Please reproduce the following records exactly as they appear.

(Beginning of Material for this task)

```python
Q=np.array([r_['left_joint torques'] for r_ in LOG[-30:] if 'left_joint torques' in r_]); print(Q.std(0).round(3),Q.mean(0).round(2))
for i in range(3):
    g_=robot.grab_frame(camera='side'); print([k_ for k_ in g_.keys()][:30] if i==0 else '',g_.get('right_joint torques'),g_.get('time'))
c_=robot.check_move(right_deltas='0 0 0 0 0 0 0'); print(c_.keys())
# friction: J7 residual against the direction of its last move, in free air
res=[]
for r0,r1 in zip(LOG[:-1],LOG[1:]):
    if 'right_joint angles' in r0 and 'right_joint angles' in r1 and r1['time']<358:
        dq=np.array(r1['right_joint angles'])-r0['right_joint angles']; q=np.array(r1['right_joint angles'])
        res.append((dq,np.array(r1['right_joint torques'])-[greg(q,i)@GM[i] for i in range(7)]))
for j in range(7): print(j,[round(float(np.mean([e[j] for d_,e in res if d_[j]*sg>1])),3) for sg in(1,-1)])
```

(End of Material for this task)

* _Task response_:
```python
Q=np.array([r_['left_joint torques'] for r_ in LOG[-30:] if 'left_joint torques' in r_]); print(Q.std(0).round(3),Q.mean(0).round(2))
for i in range(3):
    g_=robot.grab_frame(camera='side'); print([k_ for k_ in g_.keys()][:30] if i==0 else '',g_.get('right_joint torques'),g_.get('time'))
c_=robot.check_move(right_deltas='0 0 0 0 0 0 0'); print(c_.keys())
# friction: J7 residual against the direction of its last move, in free air
res=[]
for r0,r1 in zip(LOG[:-1],LOG[1:]):
    if 'right_joint angles' in r0 and 'right_joint angles' in r1 and r1['time']<358:
        dq=np.array(r1['right_joint angles'])-r0['right_joint angles']; q=np.array(r1['right_joint angles'])
        res.append((dq,np.array(r1['right_joint torques'])-[greg(q,i)@GM[i] for i in range(7)]))
for j in range(7): print(j,[round(float(np.mean([e[j] for d_,e in res if d_[j]*sg>1])),3) for sg in(1,-1)])
```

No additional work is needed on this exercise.